Thursday, April 29, 2010

Ask and Ye Shall Recieve

Through a great deal of boredom I began looking at facebook (never a good sign really) and I just recognized (I'm freaking a lot slow) how Heavenly Father answers my prayers. In a way that is completely beyond my imagination.

I was reading old notes between a friend and I on facebook. They weren't terribly old (from like...the end of March.) I talked about needing patience--I have always failed at that subject. And how I just needed to have patience because at the time I didn't really know where my life was going. I knew I wanted one (or more) of the 3 M's (Mission, Masters, Marriage). I was hoping for the mission to give me purpose but didn't feel it was right. I figured that for most masters degrees I wouldn't be able to get in until Fall of 2011. Marriage, I was still mooning over my ex-missionary. And I'm not a huge social person to go out and date all the time. I told my friend that instead I was left with 2 W's, 2 P's, and an F (Work, Wait, Patience, Prayer and Faith) I honestly didn't know what my next step was. I just though I knew what it wasn't. Surprise surprise. Heavenly Father does things on His terms in His time. And really, my life generally turns out better that I was originally planning on.

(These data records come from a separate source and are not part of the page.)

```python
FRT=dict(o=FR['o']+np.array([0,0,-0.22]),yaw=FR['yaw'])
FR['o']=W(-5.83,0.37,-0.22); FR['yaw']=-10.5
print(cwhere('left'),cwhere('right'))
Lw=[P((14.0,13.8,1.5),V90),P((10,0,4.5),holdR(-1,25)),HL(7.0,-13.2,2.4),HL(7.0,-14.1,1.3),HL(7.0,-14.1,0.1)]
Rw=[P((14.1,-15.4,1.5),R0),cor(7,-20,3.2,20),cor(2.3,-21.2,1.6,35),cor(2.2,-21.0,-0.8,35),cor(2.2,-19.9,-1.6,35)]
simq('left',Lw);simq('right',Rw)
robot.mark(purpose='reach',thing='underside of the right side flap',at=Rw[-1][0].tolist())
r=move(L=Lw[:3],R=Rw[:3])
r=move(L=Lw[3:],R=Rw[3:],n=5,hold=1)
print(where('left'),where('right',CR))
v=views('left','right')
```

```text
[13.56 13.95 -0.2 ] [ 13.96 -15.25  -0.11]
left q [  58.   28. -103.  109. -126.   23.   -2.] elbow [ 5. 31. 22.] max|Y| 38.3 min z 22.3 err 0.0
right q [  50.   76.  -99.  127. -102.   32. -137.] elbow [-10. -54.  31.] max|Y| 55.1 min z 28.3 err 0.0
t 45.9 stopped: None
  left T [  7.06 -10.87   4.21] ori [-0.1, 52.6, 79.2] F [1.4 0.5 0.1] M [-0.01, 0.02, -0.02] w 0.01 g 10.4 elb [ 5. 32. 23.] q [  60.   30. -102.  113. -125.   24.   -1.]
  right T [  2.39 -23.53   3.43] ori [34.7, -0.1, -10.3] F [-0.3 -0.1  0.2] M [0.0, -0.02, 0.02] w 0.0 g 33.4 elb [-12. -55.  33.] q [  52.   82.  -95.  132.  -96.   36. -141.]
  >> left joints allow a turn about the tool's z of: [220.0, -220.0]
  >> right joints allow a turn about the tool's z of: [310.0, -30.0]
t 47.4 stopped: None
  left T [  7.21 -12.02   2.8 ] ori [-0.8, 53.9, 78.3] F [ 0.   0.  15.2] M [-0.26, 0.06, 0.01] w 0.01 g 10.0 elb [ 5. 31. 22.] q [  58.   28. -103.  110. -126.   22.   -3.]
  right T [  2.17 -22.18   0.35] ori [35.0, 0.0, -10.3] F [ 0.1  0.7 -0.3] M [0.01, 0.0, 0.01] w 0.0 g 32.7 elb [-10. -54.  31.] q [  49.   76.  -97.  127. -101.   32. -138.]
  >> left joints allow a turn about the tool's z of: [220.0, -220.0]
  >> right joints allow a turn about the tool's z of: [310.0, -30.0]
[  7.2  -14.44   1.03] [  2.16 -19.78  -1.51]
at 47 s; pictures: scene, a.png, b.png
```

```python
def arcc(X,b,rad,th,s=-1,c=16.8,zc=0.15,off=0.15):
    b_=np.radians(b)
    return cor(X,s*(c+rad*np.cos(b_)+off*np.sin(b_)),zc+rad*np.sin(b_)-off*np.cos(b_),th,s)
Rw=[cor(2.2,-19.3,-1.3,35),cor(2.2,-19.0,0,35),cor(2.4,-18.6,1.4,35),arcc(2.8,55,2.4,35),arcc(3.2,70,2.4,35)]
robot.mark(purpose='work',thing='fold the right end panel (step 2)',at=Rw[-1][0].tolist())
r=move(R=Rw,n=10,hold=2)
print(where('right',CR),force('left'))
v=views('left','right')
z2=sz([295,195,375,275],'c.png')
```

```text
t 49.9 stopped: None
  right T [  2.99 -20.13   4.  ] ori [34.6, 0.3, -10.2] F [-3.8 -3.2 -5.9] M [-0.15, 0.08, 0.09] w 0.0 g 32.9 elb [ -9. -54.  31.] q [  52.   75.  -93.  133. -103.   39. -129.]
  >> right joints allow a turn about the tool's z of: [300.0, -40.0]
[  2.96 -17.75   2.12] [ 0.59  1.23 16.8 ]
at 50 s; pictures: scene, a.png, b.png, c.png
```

I'm starting a Masters program. Which is insane! I'm a 20 year old graduate student. Yeah, I'm a little conceited I guess, since I get all excited over that. I also scares me. I feel so young, maybe I don't have the life experience. I am going into Marriage and Family Therapy--several people have told me that since I'm not married and I'm younger I won't have a clientele base. I have been blessed with wonderful family and amazing friends who support me. I have decided: A therapist does not need to be a schizophrenic to treat someone with schizophrenia. A doctor does not need to have had lupus to treat a patient with lupus. While being married and having a family are things I eventually hope to have--and hopefully even before I receive my degree--they are not prerequisites for being a good M/F Therapist.

And even more crazily is the fact that Eric and I are dating. Please note that marriage is NOT part of the equation for now. It's insane as it is. It's only been a week (in which he has been gone for) but it makes me happy. And I am very blessed to have the family and support system I do. To go with me. Not to point out "I told you so's" My life is wonderful. I am so blessed with it all. I have an excellent job, great co-workers, a crazy dog, my own apartment (in which I have been blessed with everything concerning furnishing), a boyfriend, and in 2 weeks I will be starting school again. I have excellent friends. My 2 best friends are most likely getting married this summer. And even through that they still have time for me. Because they are awesome.

Basically though what I'm trying to say is that I've been very blessed. A month ago I didn't know where my life was going and I was convinced that I was miserable because of that. Now I realize even having a structure in my life I don't always know where I am going. But I'm going to enjoy the ride. And remember that things do sometimes turn out the way I'd like...they just generally don't work out that way right off. :D

If…
If you could become an expert in any subject or activity it would be emotions, especially in regards to body language.
If you could have dinner with anyone currently alive, it would be Hmm...my boyfriend. Which is silly. Because that one will come true. But it also makes it apparant that I'm missing him.
If you could meet any fictional character it would be Percy Blakeney, except he's in love with Marguerite. Zooks!
If you could change one thing about your present life It would be not be snowing. And I would be more moneywise.
If you could live anywhere you wanted, I would live Maybe in my own house, but I'd still like to be in my small town.
If you could go back in time and change one things from your past, I would change My ingratitude especially towards my parents.
If I had superpowers I would have wings and would fly up to the clouds. I just think wings look cool.
If I became a millionaire overnight, I would pay for my college education, my own place, and then pretend to be a good investor.
If I could choose any year to have been born I would have chosen the year AD 33 in America because being someone around for 3 Nephi would completely be marvelous.
If I were a born as an animal, I would have chosen to be a tiger or a monkey because tigers are the ultimate feline. Ferocious and gorgeous. Monkeys still have opposable thumbs.
If I could live a day without consequences I would kiss a stranger. Ask stupid questions. Paint my apartment.
If a genie granted me three wishes I would wish for joy. A house. Money to get me through all the schooling I desire.
If I knew I could not fail for one day I would go take the EMT certification. Approach an enemy about forgiveness.

This thing made me happy for my life.